Britain ended more than 140 years of coal power when it closed its last generator in September.
Coal emits more heat-trapping gas to the atmosphere than any other fossil fuel, so its demise as a source of electricity is an unalloyed good for the climate. Yet, with another announcement a week later, the UK government has helped extend the reign of fossil fuels well into the 21st century.
Less than six months from polling day, the UK Labour party (then the official opposition) scrapped a campaign commitment to provide an annual stimulus of £28 billion (US$36.6 billion) for green industries.
Six billion pounds shy of this figure will now be raised over 25 years, Keir Starmer’s Labour government has revealed, but for a specific purpose: carbon capture and storage.
“The technology works by capturing CO₂ as it is being emitted by a power plant or another polluter, then storing it underground,” says Mark Maslin, a professor of natural sciences at UCL.
The Guardian reports that oil companies BP and Equinor will invest in a cluster of carbon capture and storage installations in Teesside, north-east England. Eni, an Italian oil company, is expected to develop sites in north-west England and north Wales. In each case, emissions will probably be pumped via gas pipes beneath the seabed.
Starmer anointed “a new era” for green jobs when announcing this funding, but experts claim he is actually offering symbolic and strategic support to climate-wrecking energy sources that have dominated for centuries.
A new error
“This announcement represents a massive bet on a still unproven technology, and will lock the UK into fossil fuel dependence for decades to come,” Maslin says.
“The Climate Change Act mandates the UK should achieve net zero emissions by 2050, yet this will be impossible if carbon capture leads to the UK building new gas power stations instead of wind and solar farms.”
Maslin was one of several scientists who wrote to energy secretary Ed Miliband criticising the plans. As he sees it, the government would not fund these projects if it did not see a future for fossil fuels beyond the middle of this century, by which time scientists have said our interference in the climate must end.
The message is clear: expensive imports of natural gas (essentially methane, a potent greenhouse gas) are here to stay. Even successful deployment of carbon scrubbers at the point of burning this gas would not erase its climate impact, Maslin says, as it leaks at all stages of its production and use.
But Maslin also doubts carbon capture and storage can siphon off the emissions of gas-fired power plants without adding to climate change.

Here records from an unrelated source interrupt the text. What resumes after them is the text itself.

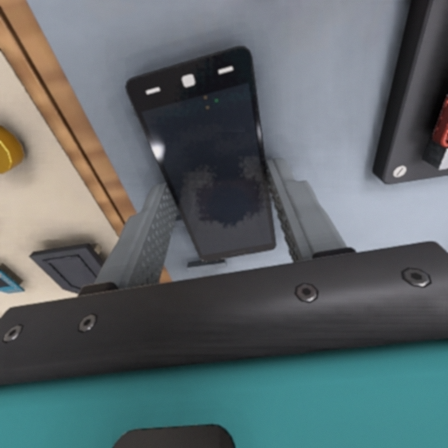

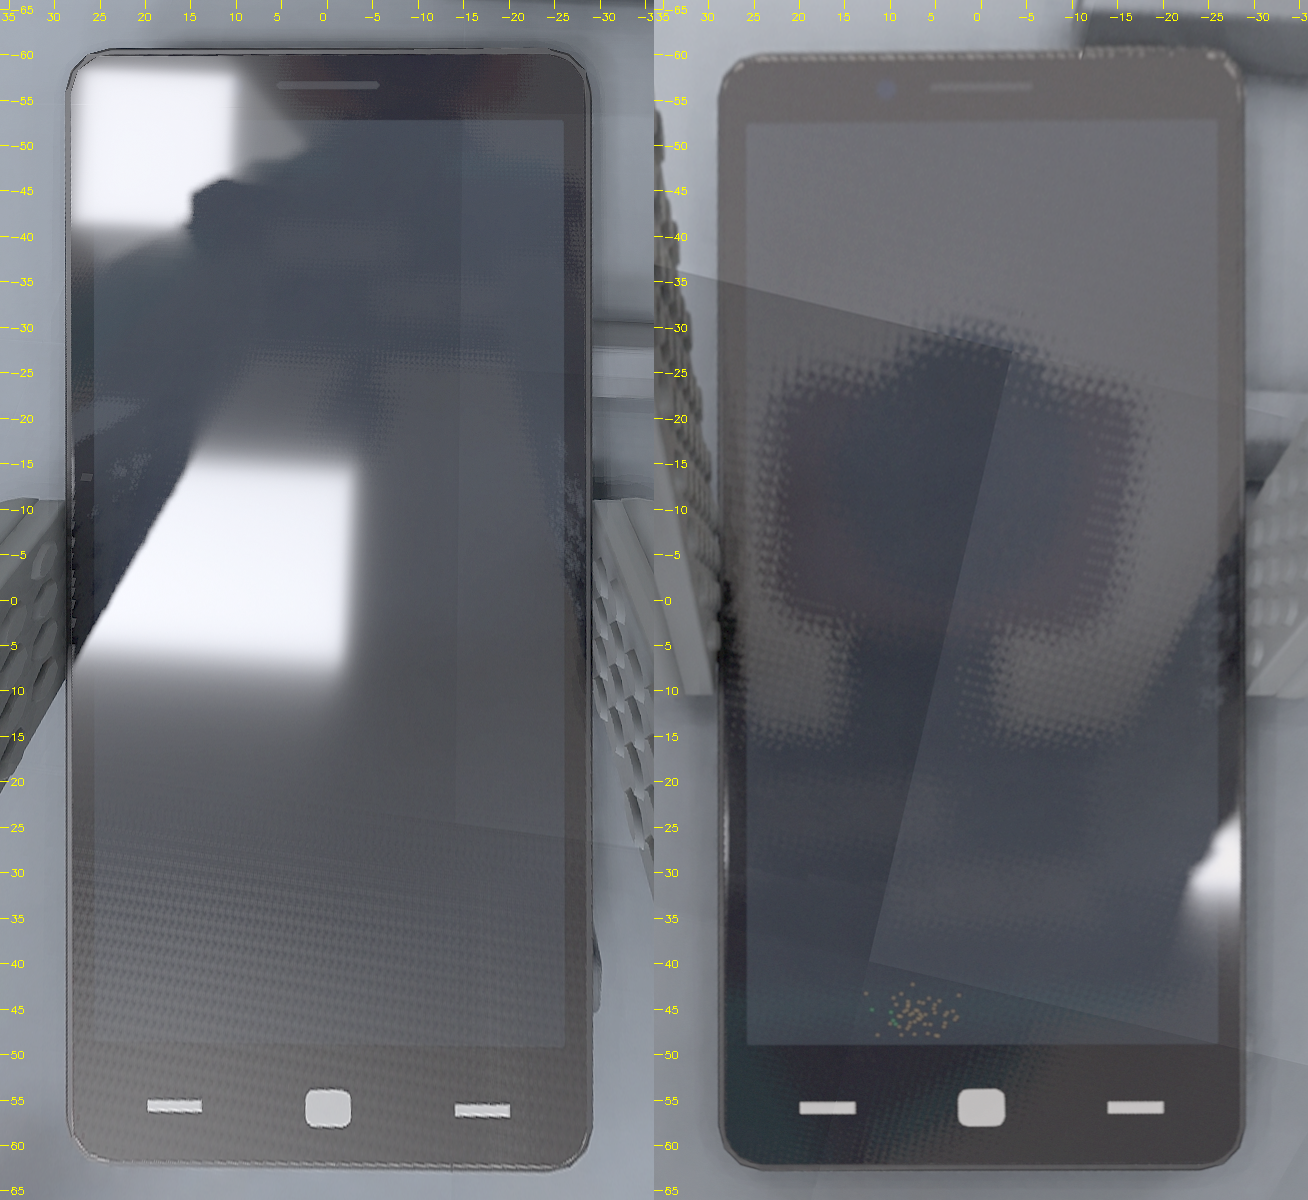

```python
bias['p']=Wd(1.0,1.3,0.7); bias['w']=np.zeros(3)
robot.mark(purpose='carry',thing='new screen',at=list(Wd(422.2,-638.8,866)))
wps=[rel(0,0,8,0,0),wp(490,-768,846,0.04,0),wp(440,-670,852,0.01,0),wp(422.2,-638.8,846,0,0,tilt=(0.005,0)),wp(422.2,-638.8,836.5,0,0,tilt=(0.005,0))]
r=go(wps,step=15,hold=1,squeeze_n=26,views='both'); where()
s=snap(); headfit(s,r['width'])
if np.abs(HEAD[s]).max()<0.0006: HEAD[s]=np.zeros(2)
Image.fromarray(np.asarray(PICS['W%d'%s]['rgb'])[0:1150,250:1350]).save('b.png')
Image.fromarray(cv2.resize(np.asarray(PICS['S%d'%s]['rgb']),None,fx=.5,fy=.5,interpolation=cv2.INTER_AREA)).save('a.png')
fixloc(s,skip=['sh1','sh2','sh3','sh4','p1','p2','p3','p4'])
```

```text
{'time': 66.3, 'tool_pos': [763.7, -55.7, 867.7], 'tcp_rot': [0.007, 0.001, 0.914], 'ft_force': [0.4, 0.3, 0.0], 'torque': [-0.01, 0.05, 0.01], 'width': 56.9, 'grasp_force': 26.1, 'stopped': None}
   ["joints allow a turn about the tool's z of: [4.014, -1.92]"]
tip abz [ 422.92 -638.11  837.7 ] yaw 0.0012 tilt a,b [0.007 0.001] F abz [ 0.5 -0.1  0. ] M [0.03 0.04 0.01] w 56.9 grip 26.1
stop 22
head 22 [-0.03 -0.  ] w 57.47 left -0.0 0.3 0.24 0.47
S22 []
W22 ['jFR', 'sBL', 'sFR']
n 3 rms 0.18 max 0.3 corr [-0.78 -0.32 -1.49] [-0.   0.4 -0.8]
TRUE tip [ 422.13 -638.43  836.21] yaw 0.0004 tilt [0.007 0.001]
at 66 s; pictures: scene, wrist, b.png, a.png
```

This is why climate scientists often describe carbon capture and storage as an unproven technology for decarbonising electricity and heavy industry: most of its applications have been in natural gas processing facilities where CO₂ is extracted for commercial uses.

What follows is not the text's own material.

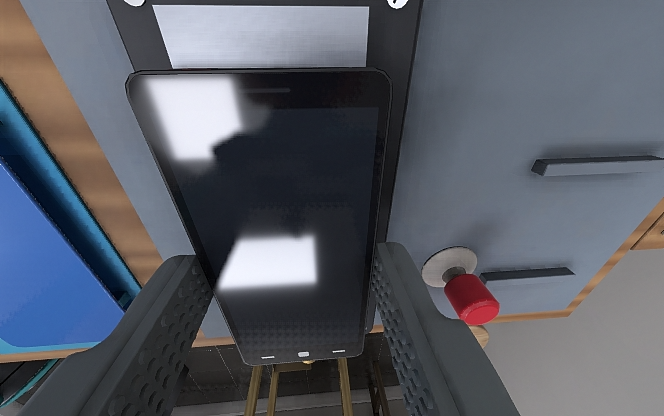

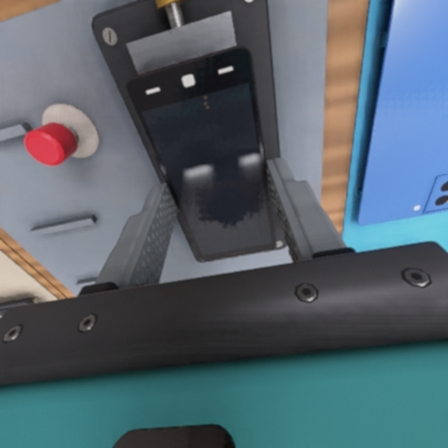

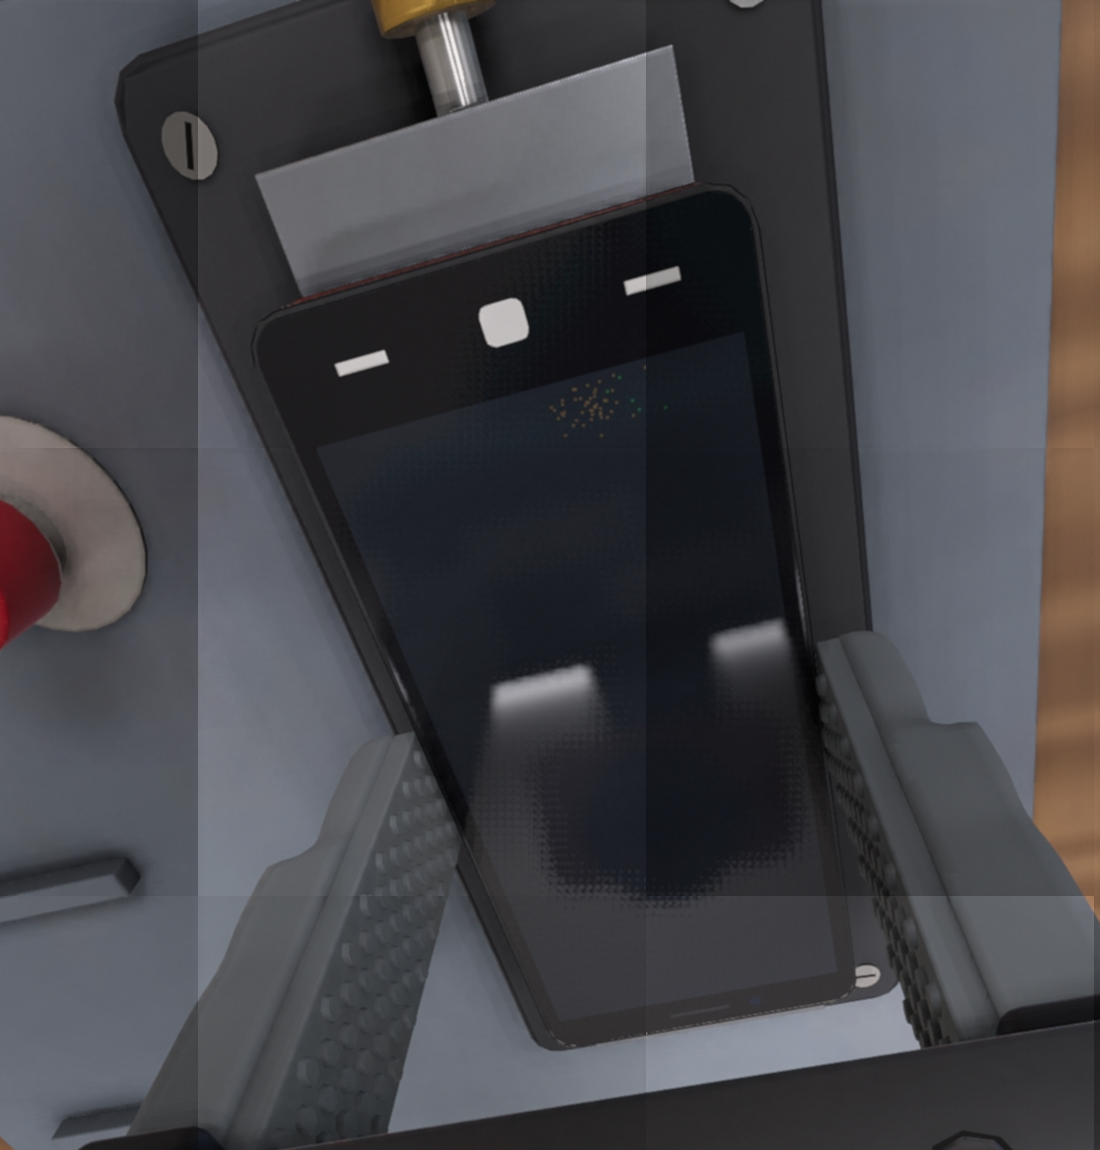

“The track record of adding carbon capture to power plants is much worse, with the vast majority of projects abandoned,” Maslin explains.
More damning still, almost 80% of all the CO₂ captured by existing installations has been reinjected into oil fields – to pump more oil.

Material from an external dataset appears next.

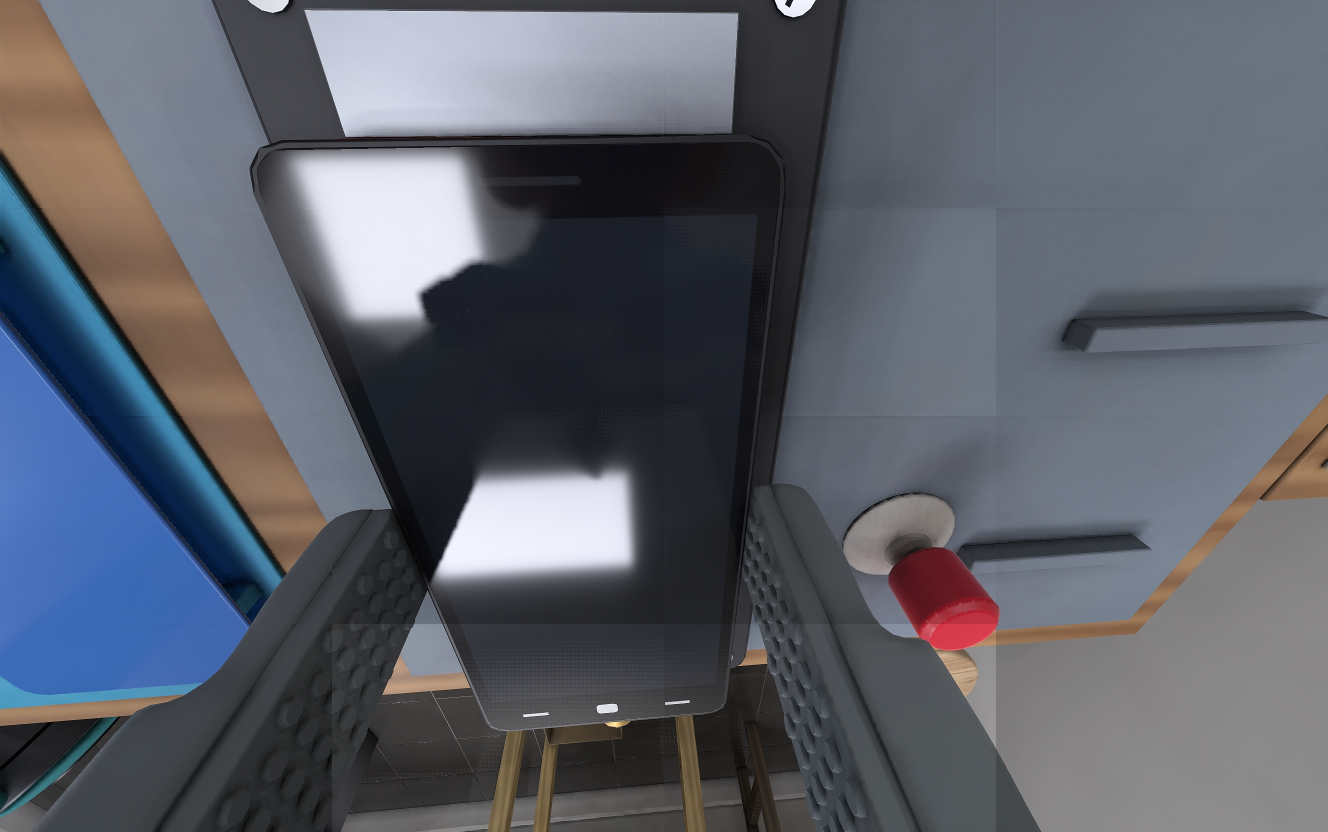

Could carbon capture and storage tech turn natural gas into zero-carbon hydrogen, as some hope? Again, Maslin is dubious. Water is a cleaner source for hydrogen and using this fuel to heat homes or decarbonise factories is a second-rate solution compared with renewable electricity, he says.
The fruits of appeasement
Maslin and his co-signatories say that carbon capture and storage should be limited to reducing emissions from existing fossil power plants or steel furnaces while these emission sources are rapidly phased out.
Marc Hudson at the University of Sussex is a historian of climate politics and policy in Australia, the US, UK and internationally. He has encountered policy proposals for carbon capture dating back to the 1970s and in his view, their overwhelming effect has been to prolong the use of fossil fuels by justifying investment in their expansion.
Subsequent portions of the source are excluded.